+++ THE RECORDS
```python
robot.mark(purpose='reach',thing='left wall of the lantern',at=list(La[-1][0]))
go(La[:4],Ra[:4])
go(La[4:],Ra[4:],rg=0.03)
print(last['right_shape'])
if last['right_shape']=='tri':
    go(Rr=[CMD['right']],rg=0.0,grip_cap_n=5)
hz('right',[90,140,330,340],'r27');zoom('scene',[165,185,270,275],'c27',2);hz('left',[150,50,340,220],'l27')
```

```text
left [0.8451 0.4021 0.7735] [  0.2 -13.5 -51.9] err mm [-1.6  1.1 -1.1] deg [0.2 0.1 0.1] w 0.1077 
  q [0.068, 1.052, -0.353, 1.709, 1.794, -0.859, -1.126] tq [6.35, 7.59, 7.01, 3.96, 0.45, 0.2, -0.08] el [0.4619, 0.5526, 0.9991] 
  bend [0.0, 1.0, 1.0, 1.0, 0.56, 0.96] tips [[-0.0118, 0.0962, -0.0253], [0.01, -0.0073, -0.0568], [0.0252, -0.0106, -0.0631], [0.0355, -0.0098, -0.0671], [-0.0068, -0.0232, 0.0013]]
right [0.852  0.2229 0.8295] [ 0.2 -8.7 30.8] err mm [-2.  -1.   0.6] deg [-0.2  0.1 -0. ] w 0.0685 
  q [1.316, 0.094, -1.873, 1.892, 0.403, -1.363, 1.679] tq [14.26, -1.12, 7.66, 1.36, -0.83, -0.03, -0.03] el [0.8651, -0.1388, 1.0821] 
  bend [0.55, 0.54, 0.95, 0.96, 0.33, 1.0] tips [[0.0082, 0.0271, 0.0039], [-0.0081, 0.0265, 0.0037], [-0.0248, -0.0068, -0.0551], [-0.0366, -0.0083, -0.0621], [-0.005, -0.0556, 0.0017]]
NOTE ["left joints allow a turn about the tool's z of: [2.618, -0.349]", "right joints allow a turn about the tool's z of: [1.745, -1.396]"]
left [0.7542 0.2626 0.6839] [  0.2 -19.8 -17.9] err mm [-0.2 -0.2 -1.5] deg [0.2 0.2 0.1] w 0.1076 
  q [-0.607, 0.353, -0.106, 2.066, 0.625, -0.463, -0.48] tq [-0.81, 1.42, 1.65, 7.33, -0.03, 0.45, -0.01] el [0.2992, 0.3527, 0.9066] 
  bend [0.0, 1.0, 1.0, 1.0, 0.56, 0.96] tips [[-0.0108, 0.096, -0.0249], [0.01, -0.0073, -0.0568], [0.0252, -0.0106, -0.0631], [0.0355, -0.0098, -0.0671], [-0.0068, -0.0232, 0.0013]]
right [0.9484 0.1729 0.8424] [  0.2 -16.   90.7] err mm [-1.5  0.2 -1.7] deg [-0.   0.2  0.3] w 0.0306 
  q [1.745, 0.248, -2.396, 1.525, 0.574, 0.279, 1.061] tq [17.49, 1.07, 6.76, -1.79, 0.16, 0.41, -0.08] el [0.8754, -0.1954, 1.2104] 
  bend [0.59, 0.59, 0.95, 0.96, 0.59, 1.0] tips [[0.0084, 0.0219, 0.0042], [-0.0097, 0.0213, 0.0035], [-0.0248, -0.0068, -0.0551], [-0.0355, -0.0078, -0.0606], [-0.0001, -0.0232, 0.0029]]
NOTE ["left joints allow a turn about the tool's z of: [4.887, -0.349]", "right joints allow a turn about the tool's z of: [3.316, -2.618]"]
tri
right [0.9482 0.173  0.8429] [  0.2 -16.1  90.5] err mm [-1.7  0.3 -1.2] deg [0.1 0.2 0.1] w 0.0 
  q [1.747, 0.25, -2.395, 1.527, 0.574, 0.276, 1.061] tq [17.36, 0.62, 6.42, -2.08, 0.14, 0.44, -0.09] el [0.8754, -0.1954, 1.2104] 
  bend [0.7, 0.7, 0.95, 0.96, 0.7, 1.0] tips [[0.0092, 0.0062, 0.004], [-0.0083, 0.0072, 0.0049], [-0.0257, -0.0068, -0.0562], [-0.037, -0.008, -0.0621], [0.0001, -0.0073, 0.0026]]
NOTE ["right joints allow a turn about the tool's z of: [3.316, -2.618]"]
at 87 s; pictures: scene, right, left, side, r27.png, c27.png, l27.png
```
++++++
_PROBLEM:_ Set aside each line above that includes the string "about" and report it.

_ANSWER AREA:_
NOTE ["left joints allow a turn about the tool's z of: [2.618, -0.349]", "right joints allow a turn about the tool's z of: [1.745, -1.396]"]
NOTE ["left joints allow a turn about the tool's z of: [4.887, -0.349]", "right joints allow a turn about the tool's z of: [3.316, -2.618]"]
NOTE ["right joints allow a turn about the tool's z of: [3.316, -2.618]"]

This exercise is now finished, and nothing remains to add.